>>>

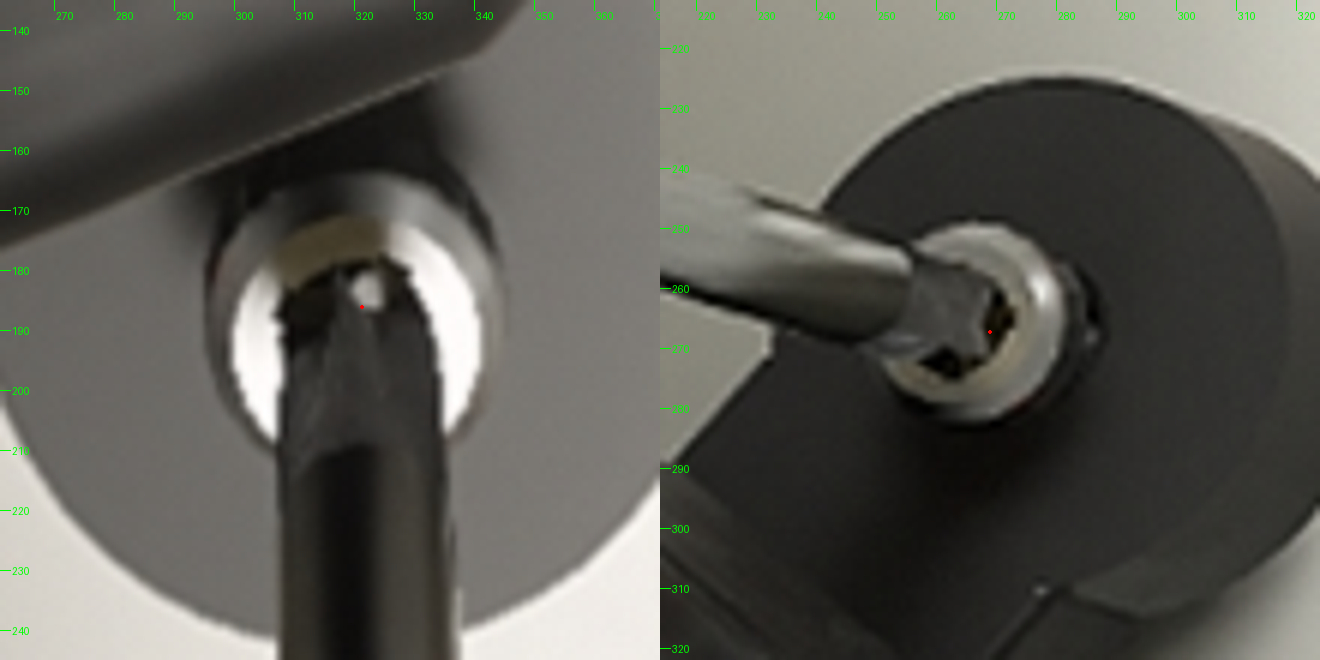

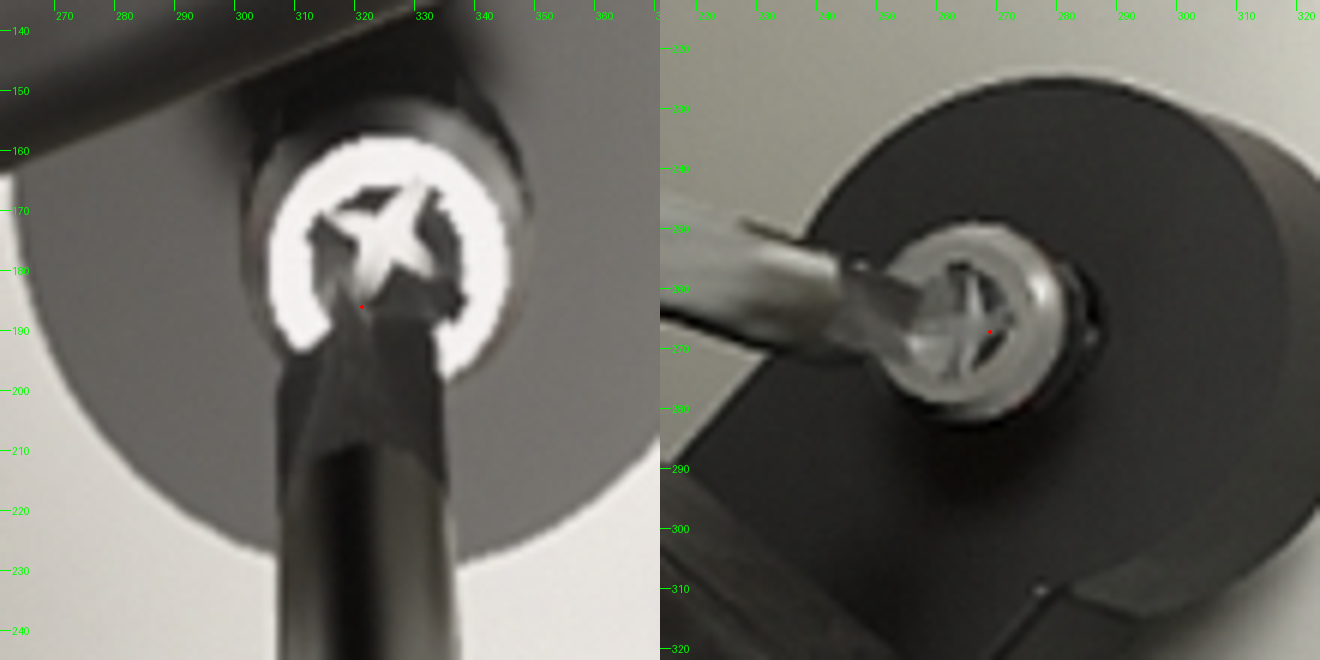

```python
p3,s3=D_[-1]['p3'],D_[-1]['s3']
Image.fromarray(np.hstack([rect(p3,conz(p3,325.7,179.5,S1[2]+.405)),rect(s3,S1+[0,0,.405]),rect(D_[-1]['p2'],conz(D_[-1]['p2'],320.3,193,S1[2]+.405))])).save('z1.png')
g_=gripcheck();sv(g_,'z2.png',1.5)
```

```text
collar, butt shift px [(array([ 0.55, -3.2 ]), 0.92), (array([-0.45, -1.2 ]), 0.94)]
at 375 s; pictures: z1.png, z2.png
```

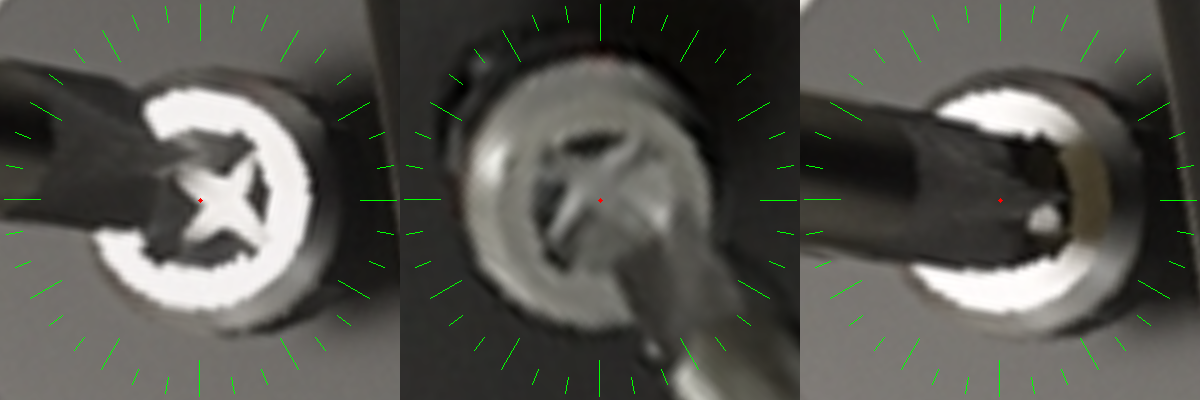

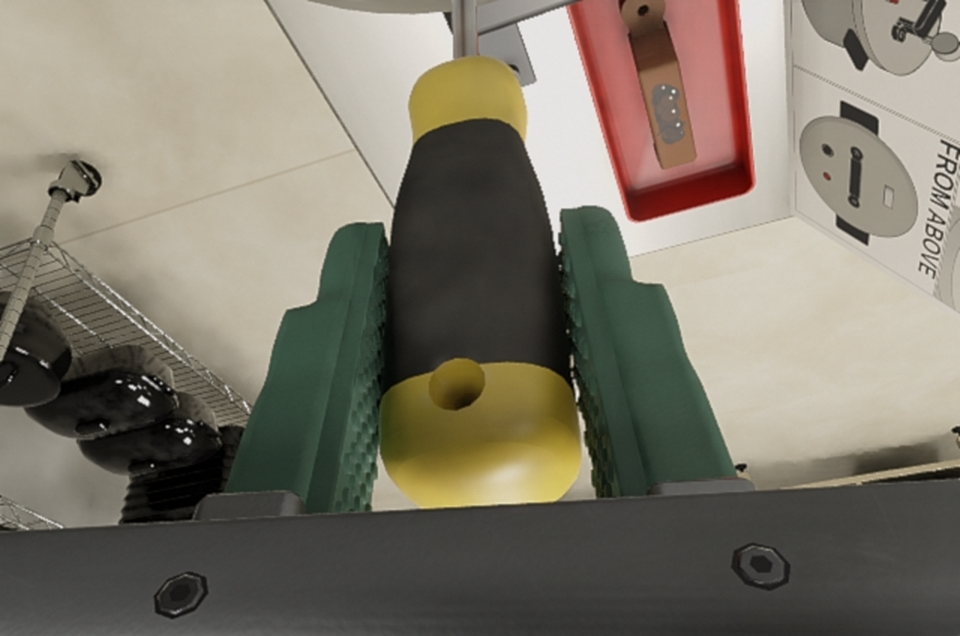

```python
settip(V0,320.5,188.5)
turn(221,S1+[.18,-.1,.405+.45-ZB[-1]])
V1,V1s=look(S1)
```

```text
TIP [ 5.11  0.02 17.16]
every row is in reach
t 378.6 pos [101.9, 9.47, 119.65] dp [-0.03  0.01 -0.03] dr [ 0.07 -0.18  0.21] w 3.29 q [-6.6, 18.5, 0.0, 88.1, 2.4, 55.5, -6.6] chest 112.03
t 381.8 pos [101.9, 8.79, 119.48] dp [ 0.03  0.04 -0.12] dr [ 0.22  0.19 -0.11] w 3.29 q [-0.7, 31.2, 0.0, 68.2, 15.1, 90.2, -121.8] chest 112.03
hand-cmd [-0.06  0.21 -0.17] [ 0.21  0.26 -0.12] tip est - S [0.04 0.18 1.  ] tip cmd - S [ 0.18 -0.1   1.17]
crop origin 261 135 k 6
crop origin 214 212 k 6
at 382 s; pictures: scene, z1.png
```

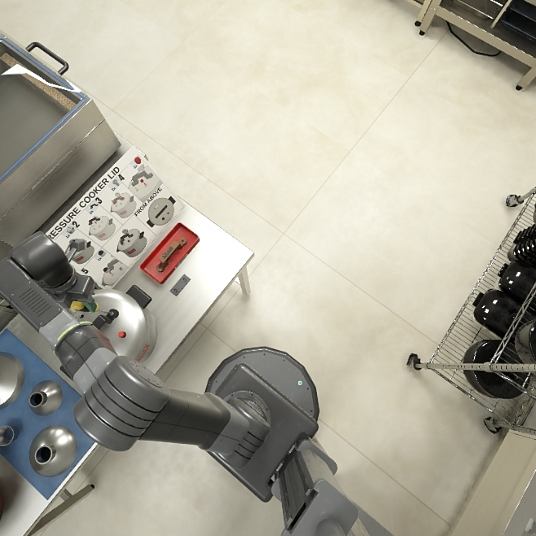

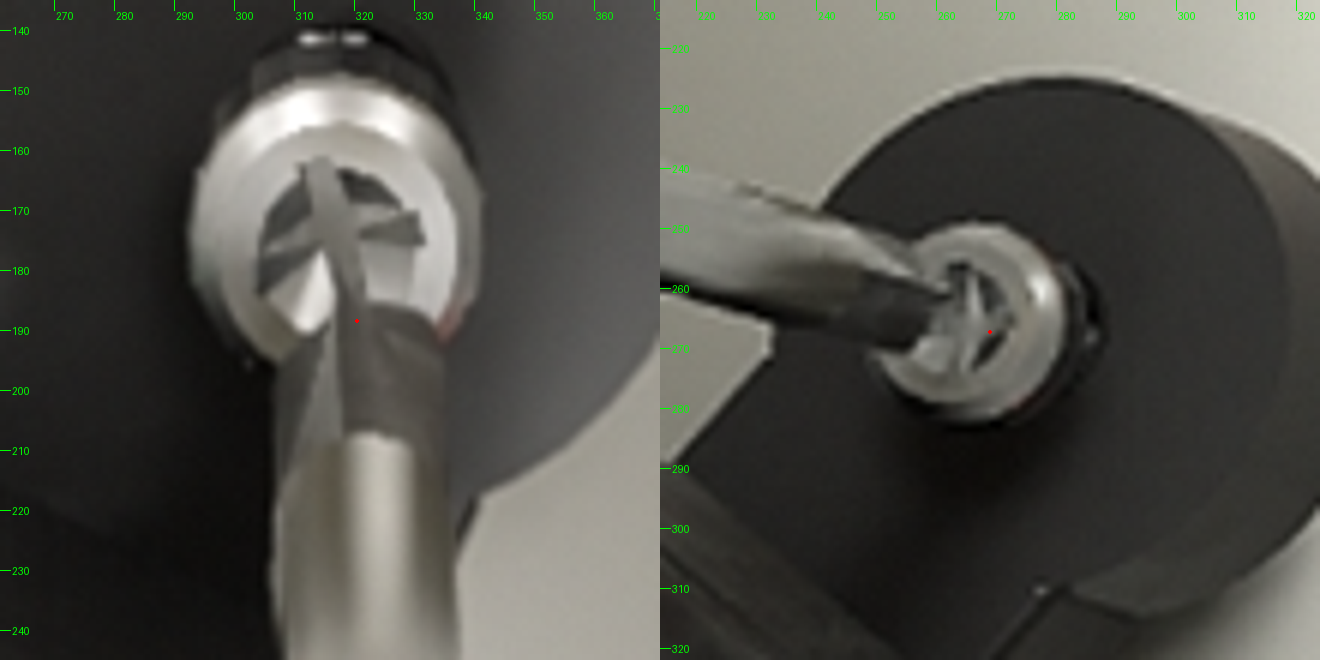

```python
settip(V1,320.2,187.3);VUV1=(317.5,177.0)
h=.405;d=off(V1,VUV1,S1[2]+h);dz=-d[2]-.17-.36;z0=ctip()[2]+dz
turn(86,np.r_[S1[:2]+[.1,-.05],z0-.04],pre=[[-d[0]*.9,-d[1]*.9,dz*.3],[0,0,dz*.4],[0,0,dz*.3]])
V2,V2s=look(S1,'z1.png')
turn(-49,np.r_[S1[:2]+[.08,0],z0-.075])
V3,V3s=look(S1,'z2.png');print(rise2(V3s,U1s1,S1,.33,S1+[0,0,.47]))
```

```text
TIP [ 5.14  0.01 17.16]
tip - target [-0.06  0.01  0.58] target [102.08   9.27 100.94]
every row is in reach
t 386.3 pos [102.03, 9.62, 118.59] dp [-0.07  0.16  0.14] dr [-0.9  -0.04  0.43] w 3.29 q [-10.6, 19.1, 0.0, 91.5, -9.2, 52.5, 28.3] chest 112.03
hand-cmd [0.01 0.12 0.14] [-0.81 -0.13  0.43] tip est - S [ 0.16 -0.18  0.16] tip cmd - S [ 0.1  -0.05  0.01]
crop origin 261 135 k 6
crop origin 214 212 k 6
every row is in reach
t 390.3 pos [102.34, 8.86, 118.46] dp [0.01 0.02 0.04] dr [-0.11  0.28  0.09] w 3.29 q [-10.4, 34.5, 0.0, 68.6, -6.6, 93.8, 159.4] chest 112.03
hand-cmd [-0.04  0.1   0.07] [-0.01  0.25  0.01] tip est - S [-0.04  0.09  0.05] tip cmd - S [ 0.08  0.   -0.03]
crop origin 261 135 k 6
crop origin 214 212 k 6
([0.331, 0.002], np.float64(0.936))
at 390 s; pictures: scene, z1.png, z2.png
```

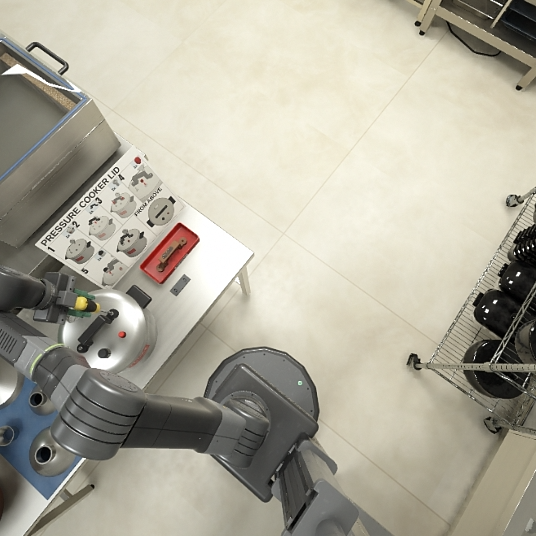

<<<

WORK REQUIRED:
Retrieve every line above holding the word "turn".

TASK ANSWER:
turn(221,S1+[.18,-.1,.405+.45-ZB[-1]])
turn(86,np.r_[S1[:2]+[.1,-.05],z0-.04],pre=[[-d[0]*.9,-d[1]*.9,dz*.3],[0,0,dz*.4],[0,0,dz*.3]])
turn(-49,np.r_[S1[:2]+[.08,0],z0-.075])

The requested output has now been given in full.